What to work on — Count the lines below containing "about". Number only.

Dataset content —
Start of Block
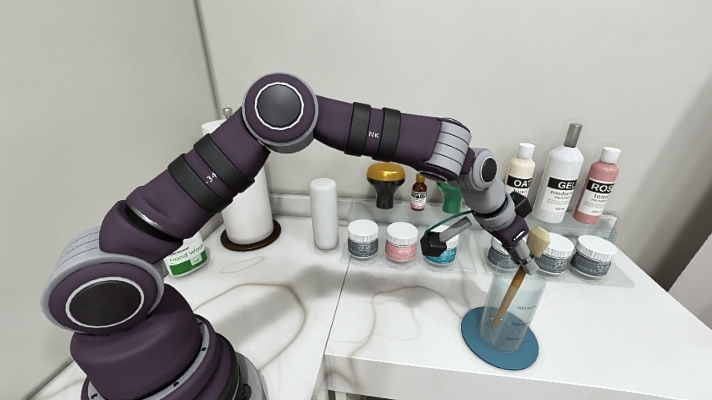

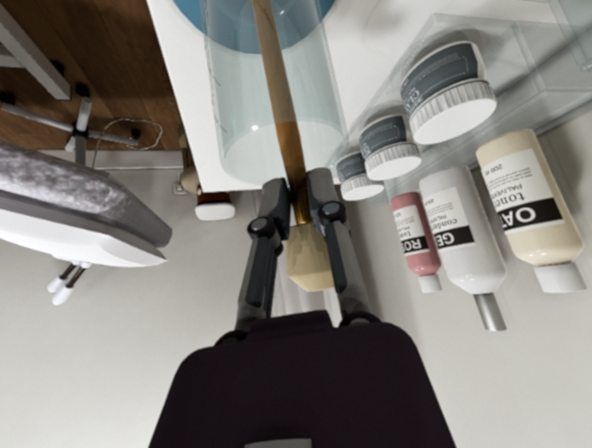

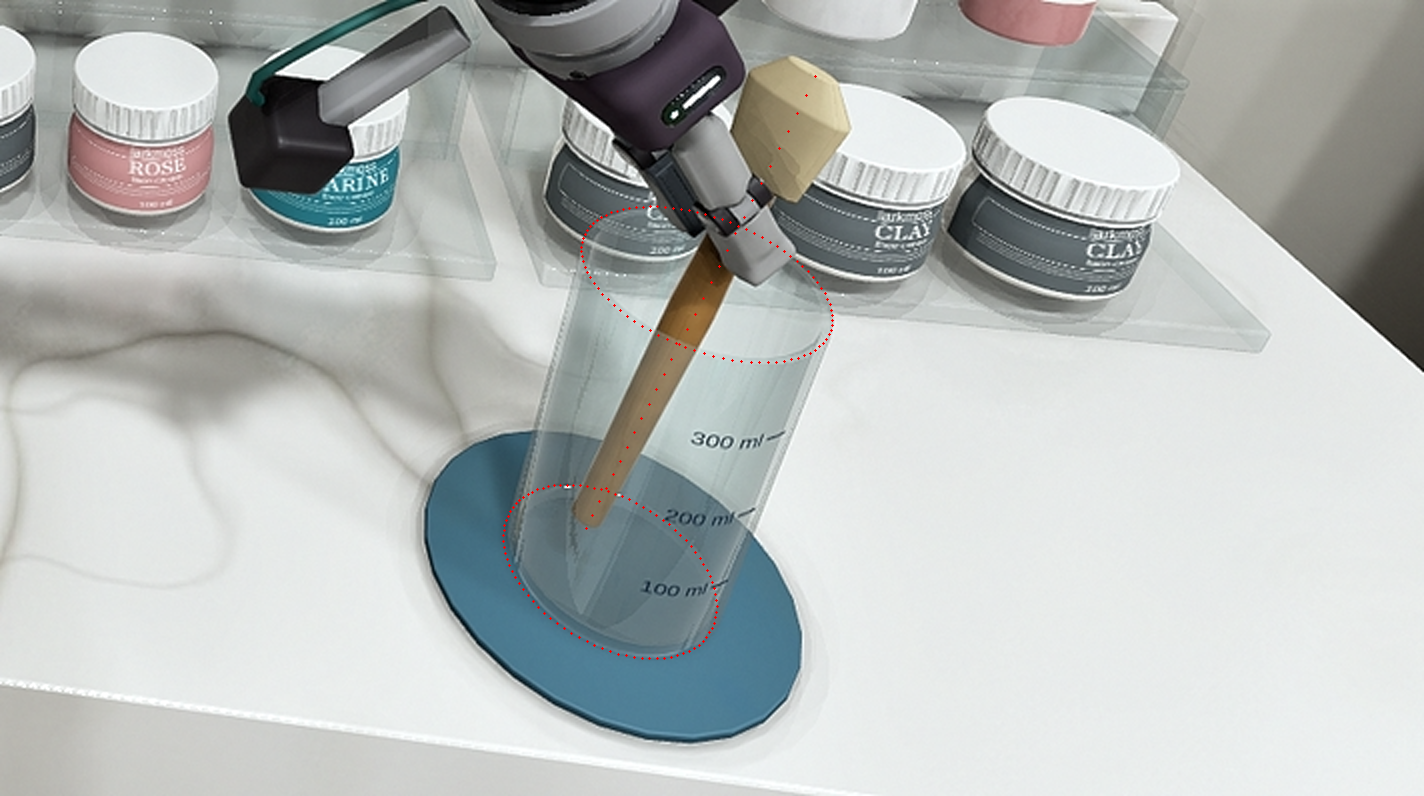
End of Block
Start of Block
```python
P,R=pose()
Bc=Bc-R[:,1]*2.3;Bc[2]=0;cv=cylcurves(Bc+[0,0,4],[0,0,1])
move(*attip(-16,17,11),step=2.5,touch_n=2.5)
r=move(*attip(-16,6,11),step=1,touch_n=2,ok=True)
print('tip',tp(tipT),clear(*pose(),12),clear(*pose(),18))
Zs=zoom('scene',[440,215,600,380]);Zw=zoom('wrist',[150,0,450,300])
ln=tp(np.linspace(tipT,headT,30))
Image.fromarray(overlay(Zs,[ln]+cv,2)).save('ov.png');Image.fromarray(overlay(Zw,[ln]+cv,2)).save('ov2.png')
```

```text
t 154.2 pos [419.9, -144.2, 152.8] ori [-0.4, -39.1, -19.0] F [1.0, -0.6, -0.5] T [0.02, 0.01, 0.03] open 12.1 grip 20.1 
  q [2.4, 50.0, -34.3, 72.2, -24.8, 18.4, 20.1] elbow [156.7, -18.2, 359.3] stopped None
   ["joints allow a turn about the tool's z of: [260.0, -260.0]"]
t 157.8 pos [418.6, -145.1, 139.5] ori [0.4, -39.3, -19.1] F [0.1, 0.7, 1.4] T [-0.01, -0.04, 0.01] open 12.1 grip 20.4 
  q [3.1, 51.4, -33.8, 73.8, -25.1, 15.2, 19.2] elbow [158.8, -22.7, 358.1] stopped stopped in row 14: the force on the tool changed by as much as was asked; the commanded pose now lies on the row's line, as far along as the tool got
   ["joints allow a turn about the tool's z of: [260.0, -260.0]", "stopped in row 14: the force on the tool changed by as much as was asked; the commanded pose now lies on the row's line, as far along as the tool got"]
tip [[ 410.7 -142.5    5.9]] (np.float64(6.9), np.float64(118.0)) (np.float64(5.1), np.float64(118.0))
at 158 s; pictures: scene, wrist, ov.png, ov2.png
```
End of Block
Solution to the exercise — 2